The establishment of a regional climate week for the MENA region came rather late compared to the founding in 2017 of a week dedicated to Africa, Latin America, and the Asia-Pacific. This was explained by the MENA perception of climate change being a distant threat or at conflicting with some economic interests from oil and gas producing countries. There is a growing institutional awareness however that on the one hand, climate change effects on societies will be too damaging to be denied, and on the other hand, that the region has a profitable interest in exploiting its solar potential to develop green energies.

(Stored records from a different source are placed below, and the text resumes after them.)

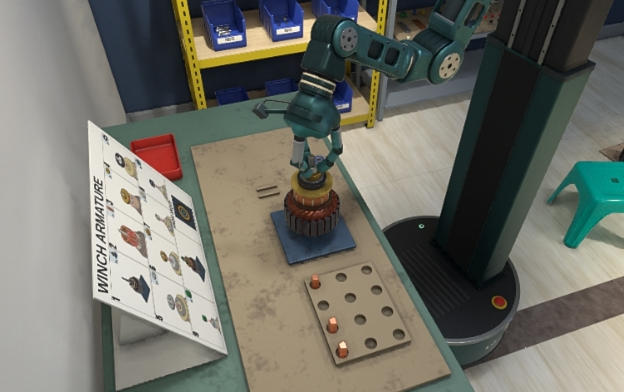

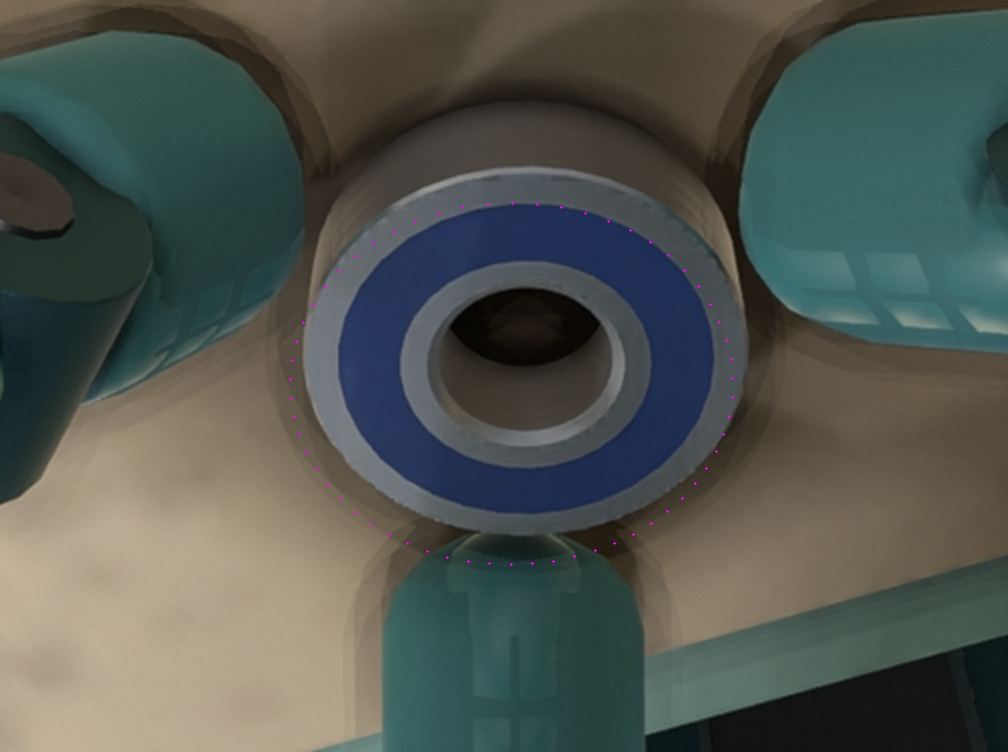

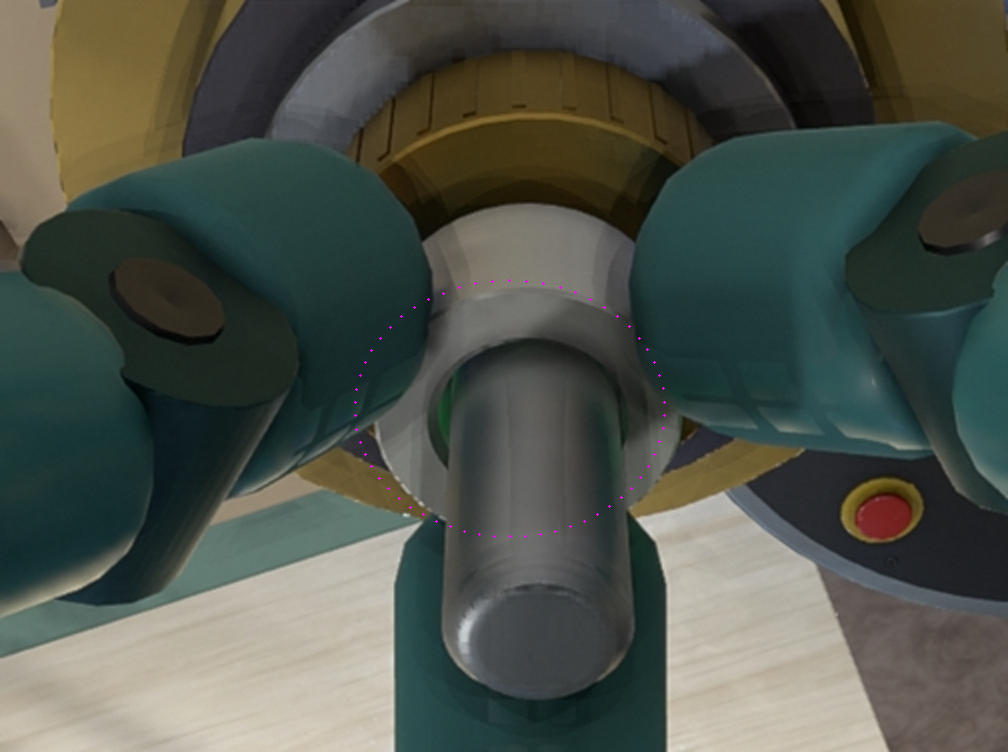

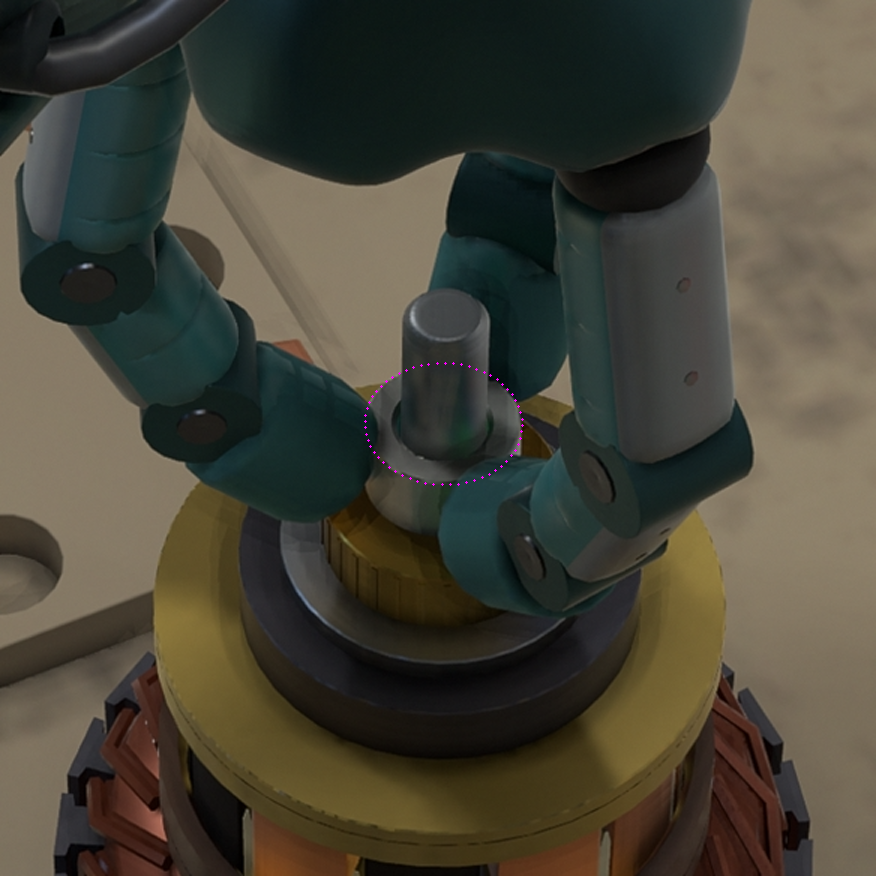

Because it is already hot, dry, water scarce, the MENA region is particularly vulnerable to the domino effects of climate change on water, agriculture, and habitat. Enhancing intra-regional cooperation could be part of the solution, by promoting knowledge exchanges in the field of water management, waste-water reuse, climate-smart agriculture, sustainable cooling solutions in urban areas, and the protection of endangered littoral by sea-level rise. Promoting new bilateral or regional mutually beneficial sustainable agreements, such as the Israel-Jordan deal that sets exchanges of green energy against water, or creating a joint research centre on climate change adaptation in the Middle East, are potential solutions. The Gulf States have promoted regional cooperation recently. Saudi Arabia launched for instance the Middle East Green initiative, with the objective to plant 50 billion trees across the region, while Masdar signed a memorandum of understanding with Jordan to explore grounds of cooperation in the field of renewables.

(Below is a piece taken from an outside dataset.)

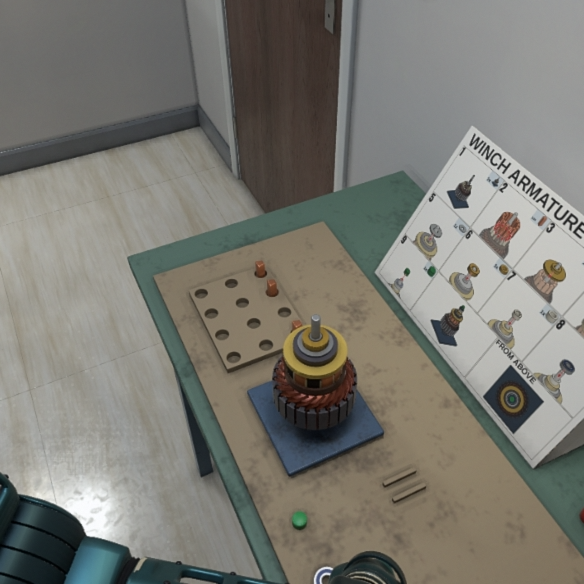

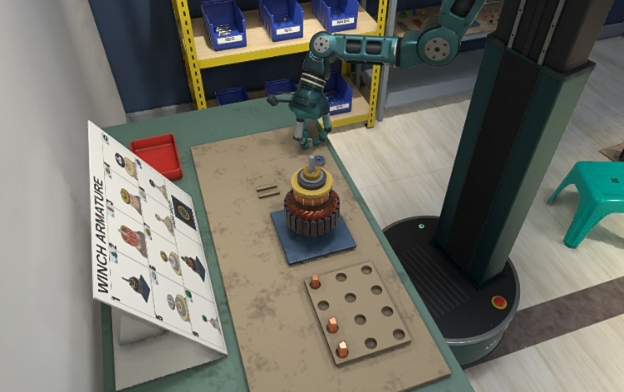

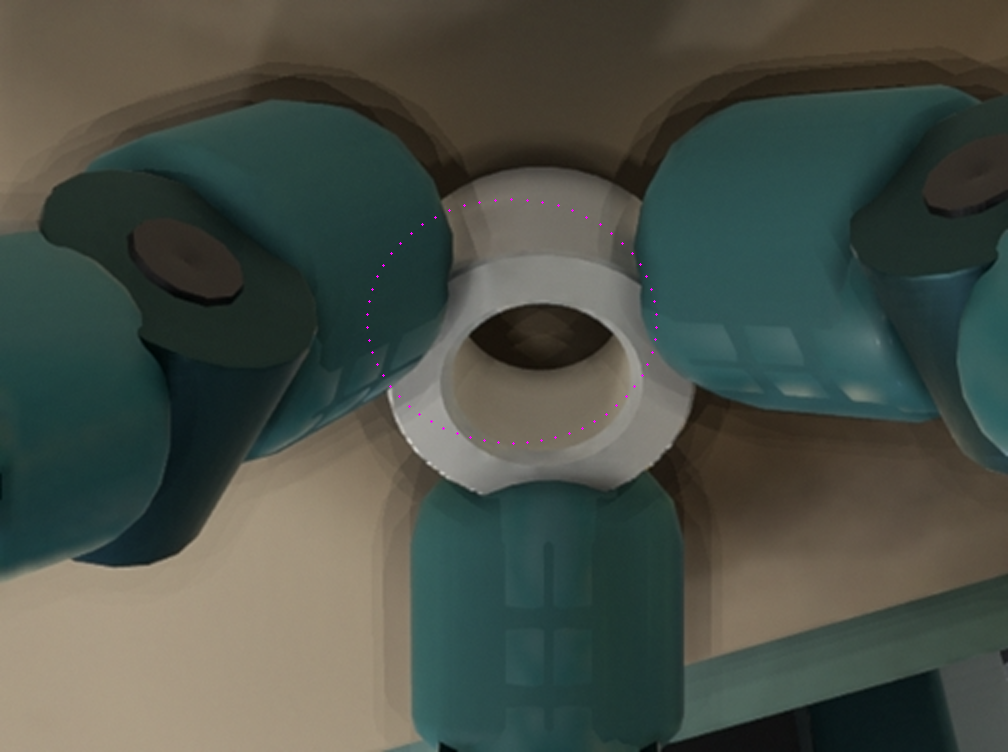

Climate diplomacy in the region has not only been regional, but it has also been active with the rest of the world in 2022 and should tend to continue in 2023. The EU has tied new bounds with MENA countries. In May 2022, the EU adopted a communication on a “strategic partnership with the Gulf”, enlightening the need to step-up cooperation with Gulf States on renewable energy and signed in November 2022, a joint statement on an EU-Egypt Renewable Hydrogen Partnership. In June 2022, Germany as well launched the “Green Hydrogen for sustainable growth and a low-carbon economy in Tunisia” project.

Other external actors rose cooperation in the field of climate change with the Middle East in 2022. In November 2022, the US and the UAE signed the ambitious US-UAE Partnership for Accelerating Clean Energy (PACE), aimed at enhancing 100 billion US$ to deploy 100 gigawatts of clean energy by 2035 - the Emirati green energy capacity in 2020 was 2.54 gigawatts. In December 2022, during Xi Jinping’s visit to Saudi Arabia, 34 agreements were signed, including on green hydrogen and solar energy. Climate partnerships are becoming valuable diplomatic agreements, and the rest of the world is gaining interests in increasing climate diplomacy with the Middle East and North African States. Developments of new partnerships in the Middle East are therefore a trend to follow in 2023.

2022 was not the champion year of climate action, but the few actions that were achieved was definitely not in vain. A new study revealed that the increased use of renewable energies in 2022 prevented the generation of 230 million tons of CO2 emissions, the equivalent of 49 million petrol-fuelled cars. There were many promising national initiatives promoted in 2022 around the world. One example is the ban of short-haul domestic flights that have a train alternative by France. What should be improved in 2023 however is global climate cooperation and multilateralism.